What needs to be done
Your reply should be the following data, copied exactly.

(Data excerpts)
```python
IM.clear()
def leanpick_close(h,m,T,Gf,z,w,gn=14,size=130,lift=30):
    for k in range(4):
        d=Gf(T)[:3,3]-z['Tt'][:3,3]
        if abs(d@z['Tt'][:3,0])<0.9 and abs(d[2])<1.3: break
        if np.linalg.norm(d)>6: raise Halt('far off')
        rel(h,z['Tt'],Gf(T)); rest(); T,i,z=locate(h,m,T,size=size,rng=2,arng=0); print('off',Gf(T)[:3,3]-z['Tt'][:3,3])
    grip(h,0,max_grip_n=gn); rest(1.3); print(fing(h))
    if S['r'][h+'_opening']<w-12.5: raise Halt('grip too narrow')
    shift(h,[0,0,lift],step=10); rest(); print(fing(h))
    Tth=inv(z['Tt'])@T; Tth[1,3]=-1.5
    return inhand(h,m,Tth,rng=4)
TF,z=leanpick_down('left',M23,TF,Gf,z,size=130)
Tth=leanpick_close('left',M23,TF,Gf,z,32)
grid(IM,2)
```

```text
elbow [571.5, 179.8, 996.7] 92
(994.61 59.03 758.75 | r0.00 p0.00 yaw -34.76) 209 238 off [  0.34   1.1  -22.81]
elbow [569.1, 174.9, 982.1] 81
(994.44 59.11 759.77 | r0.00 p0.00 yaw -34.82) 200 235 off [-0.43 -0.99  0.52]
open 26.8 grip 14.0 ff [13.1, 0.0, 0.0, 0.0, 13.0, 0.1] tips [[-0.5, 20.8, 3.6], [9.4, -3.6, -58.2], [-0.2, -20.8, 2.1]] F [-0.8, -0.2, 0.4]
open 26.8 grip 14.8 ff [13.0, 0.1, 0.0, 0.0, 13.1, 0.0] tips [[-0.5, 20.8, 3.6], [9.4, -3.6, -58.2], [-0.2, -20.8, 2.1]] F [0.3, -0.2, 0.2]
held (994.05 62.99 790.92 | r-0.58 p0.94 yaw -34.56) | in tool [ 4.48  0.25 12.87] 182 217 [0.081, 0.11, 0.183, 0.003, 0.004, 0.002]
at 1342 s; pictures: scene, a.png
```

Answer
```python
IM.clear()
def leanpick_close(h,m,T,Gf,z,w,gn=14,size=130,lift=30):
    for k in range(4):
        d=Gf(T)[:3,3]-z['Tt'][:3,3]
        if abs(d@z['Tt'][:3,0])<0.9 and abs(d[2])<1.3: break
        if np.linalg.norm(d)>6: raise Halt('far off')
        rel(h,z['Tt'],Gf(T)); rest(); T,i,z=locate(h,m,T,size=size,rng=2,arng=0); print('off',Gf(T)[:3,3]-z['Tt'][:3,3])
    grip(h,0,max_grip_n=gn); rest(1.3); print(fing(h))
    if S['r'][h+'_opening']<w-12.5: raise Halt('grip too narrow')
    shift(h,[0,0,lift],step=10); rest(); print(fing(h))
    Tth=inv(z['Tt'])@T; Tth[1,3]=-1.5
    return inhand(h,m,Tth,rng=4)
TF,z=leanpick_down('left',M23,TF,Gf,z,size=130)
Tth=leanpick_close('left',M23,TF,Gf,z,32)
grid(IM,2)
```

```text
elbow [571.5, 179.8, 996.7] 92
(994.61 59.03 758.75 | r0.00 p0.00 yaw -34.76) 209 238 off [  0.34   1.1  -22.81]
elbow [569.1, 174.9, 982.1] 81
(994.44 59.11 759.77 | r0.00 p0.00 yaw -34.82) 200 235 off [-0.43 -0.99  0.52]
open 26.8 grip 14.0 ff [13.1, 0.0, 0.0, 0.0, 13.0, 0.1] tips [[-0.5, 20.8, 3.6], [9.4, -3.6, -58.2], [-0.2, -20.8, 2.1]] F [-0.8, -0.2, 0.4]
open 26.8 grip 14.8 ff [13.0, 0.1, 0.0, 0.0, 13.1, 0.0] tips [[-0.5, 20.8, 3.6], [9.4, -3.6, -58.2], [-0.2, -20.8, 2.1]] F [0.3, -0.2, 0.2]
held (994.05 62.99 790.92 | r-0.58 p0.94 yaw -34.56) | in tool [ 4.48  0.25 12.87] 182 217 [0.081, 0.11, 0.183, 0.003, 0.004, 0.002]
at 1342 s; pictures: scene, a.png
```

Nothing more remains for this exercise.